A PLANNING tribunal has knocked back a sign company's bid to build a major promotions billboard in the middle of Huntly.
Transad Australia took the City of Greater Bendigo to the Victorian Civil and Administrative Tribunal after its push for the sign at 603 Midland Highway was blocked.
The double-sided sign would have been 8.4 metres wide and rise 5.4 metres across the ground and be to passing motorists using the increasingly busy road.
Bendigo's council originally knocked back the plan out of concerns about its impact on the streetscape and it failed to meet a number of planning policy clauses around signage.
Transad told VCAT the sign would integrate comfortably into the commercial core of Huntly.
It argued that the council had not considered the way the area's character was expected to evolve over the coming 10 years.
It pointed to the council itself, which was expecting significant changes in that time.
Transad said those changes would lend themselves to the sort of streetscape a large billboard would sit comfortably in.
Even today it is hard to say the area has a strong or even coherent character, Transad said.

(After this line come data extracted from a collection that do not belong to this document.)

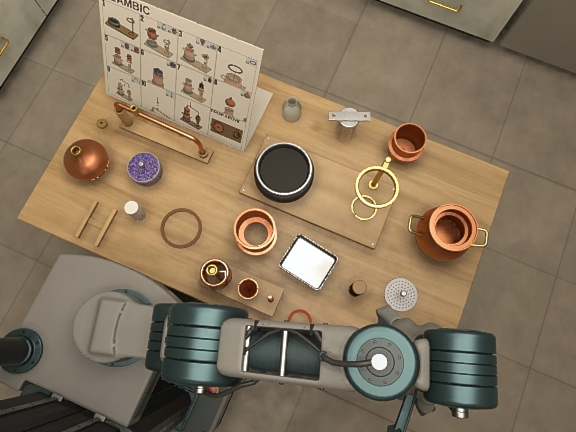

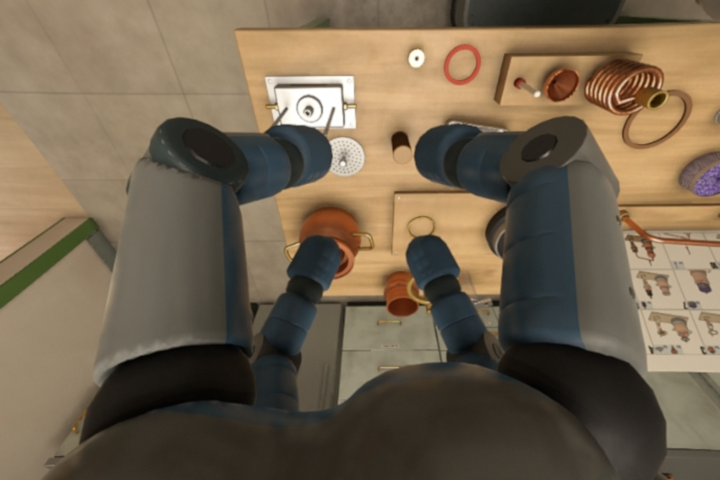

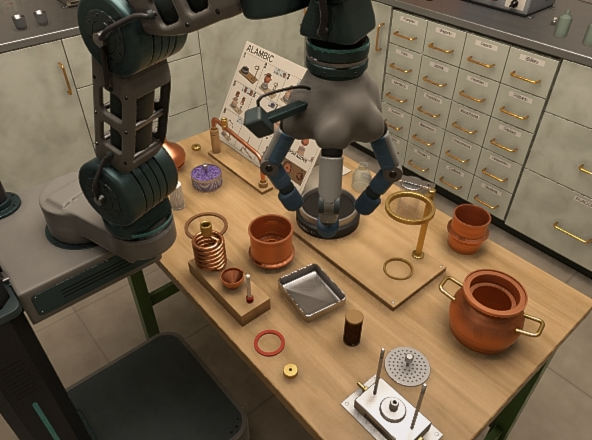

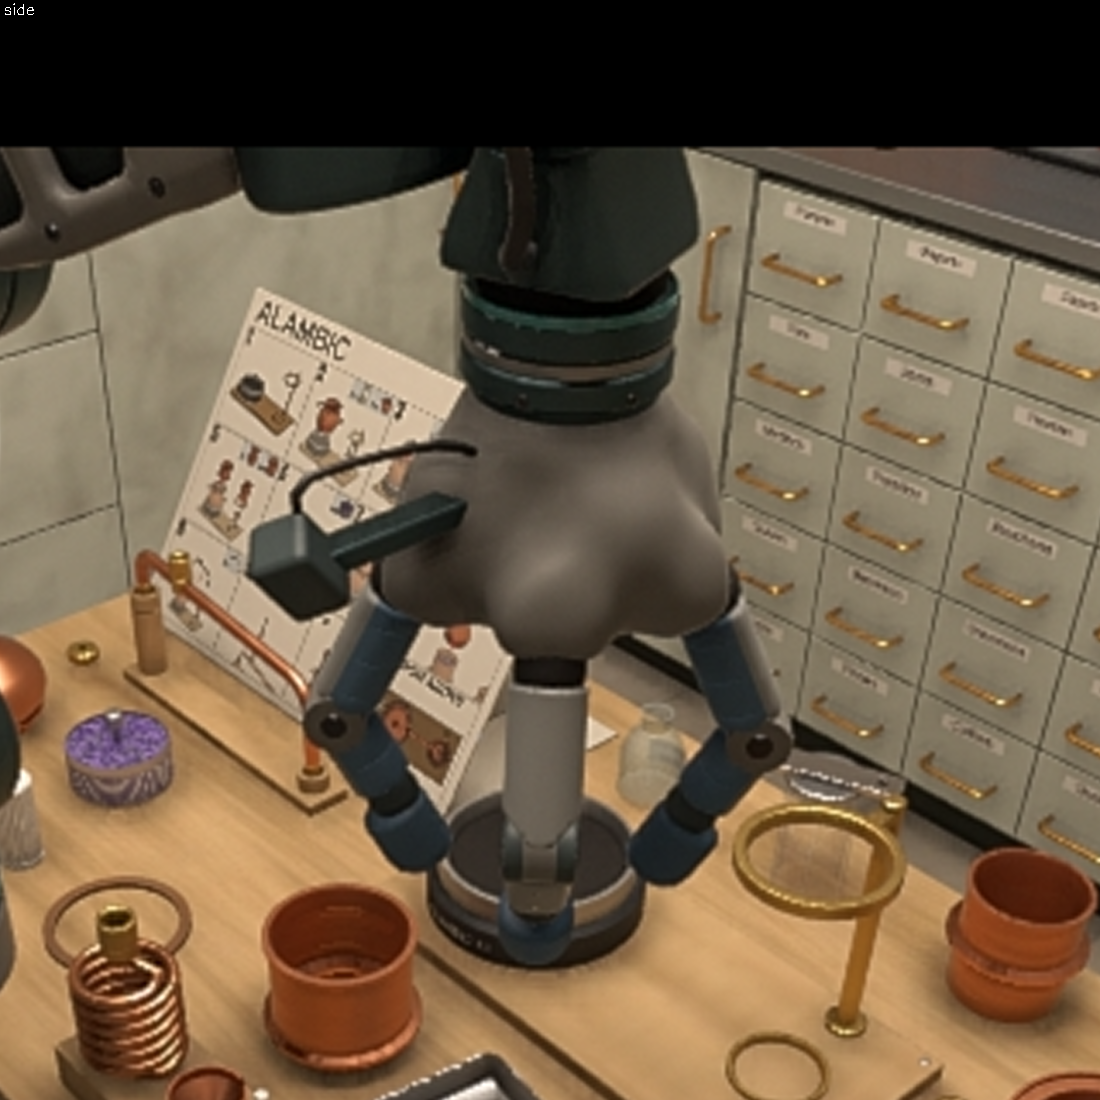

"It is an eclectic and robust environment of varied scale and setback, which incorporates signage in a variety of forms," the company told VCAT.
The sign itself would have been nestled below silos on site.

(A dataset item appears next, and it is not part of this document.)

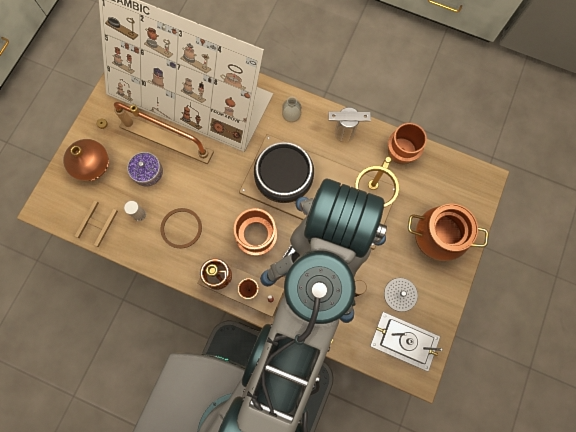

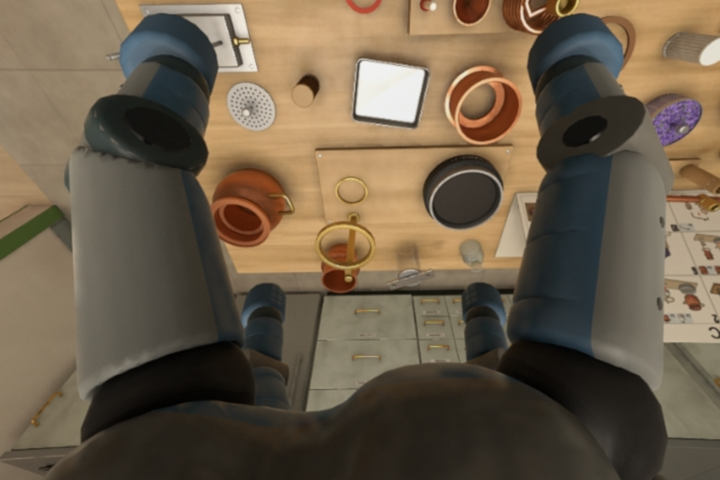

VCAT member Shiran Wickramasinghe accepted the idea that Huntly will change with the passage of time but said the evolution was yet to happen.
He ruled that every building in the area was single-story, even if the silos were taller.

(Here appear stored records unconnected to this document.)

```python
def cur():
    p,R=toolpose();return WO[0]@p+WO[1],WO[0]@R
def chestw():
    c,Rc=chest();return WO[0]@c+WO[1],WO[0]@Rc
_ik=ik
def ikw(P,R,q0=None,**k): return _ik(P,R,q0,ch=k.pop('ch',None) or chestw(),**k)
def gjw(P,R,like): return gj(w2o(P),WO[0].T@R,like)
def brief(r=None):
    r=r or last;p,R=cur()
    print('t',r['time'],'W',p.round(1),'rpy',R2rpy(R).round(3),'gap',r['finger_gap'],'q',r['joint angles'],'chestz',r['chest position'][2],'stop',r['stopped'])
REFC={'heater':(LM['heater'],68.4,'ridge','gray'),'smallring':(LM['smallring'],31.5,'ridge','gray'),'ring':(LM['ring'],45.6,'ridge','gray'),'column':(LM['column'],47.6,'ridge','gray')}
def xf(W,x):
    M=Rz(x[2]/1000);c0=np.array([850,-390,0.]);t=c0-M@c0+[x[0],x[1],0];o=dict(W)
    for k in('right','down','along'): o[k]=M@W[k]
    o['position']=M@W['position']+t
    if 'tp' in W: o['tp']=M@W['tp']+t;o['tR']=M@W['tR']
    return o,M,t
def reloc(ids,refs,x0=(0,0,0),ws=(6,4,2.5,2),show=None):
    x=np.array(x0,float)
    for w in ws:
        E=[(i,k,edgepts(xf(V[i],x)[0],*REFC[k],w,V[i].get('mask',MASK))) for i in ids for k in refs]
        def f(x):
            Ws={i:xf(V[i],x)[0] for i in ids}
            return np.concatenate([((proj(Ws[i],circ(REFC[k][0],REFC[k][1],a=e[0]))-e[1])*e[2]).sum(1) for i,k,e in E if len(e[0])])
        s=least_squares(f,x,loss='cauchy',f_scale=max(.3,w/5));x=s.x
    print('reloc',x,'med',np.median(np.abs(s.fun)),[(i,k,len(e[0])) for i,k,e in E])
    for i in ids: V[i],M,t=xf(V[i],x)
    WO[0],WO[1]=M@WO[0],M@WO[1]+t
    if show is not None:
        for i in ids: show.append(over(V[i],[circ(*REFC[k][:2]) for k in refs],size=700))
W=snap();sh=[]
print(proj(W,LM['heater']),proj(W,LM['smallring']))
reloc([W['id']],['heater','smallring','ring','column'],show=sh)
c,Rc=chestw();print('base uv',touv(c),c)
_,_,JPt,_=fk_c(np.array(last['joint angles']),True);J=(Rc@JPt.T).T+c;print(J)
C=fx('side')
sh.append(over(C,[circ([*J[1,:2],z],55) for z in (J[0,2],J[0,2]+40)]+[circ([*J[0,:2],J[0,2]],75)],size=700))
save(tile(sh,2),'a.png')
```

"In this context I find the introduction of a 19.3 square metre promotion sign ... on land occupied by an egg farm to be incompatible with the existing pattern of development," Mr Wickramasinghe said.
He found the sign would look disorderly and discordant in the streetscape.
It was a different take than on signage previously approved for an unrelated petrol station 65 metres away on the opposite side of the road.
Mr Wickramasinghe said those signs made more sense to someone on the street because they were consistent with the idea of a petrol station.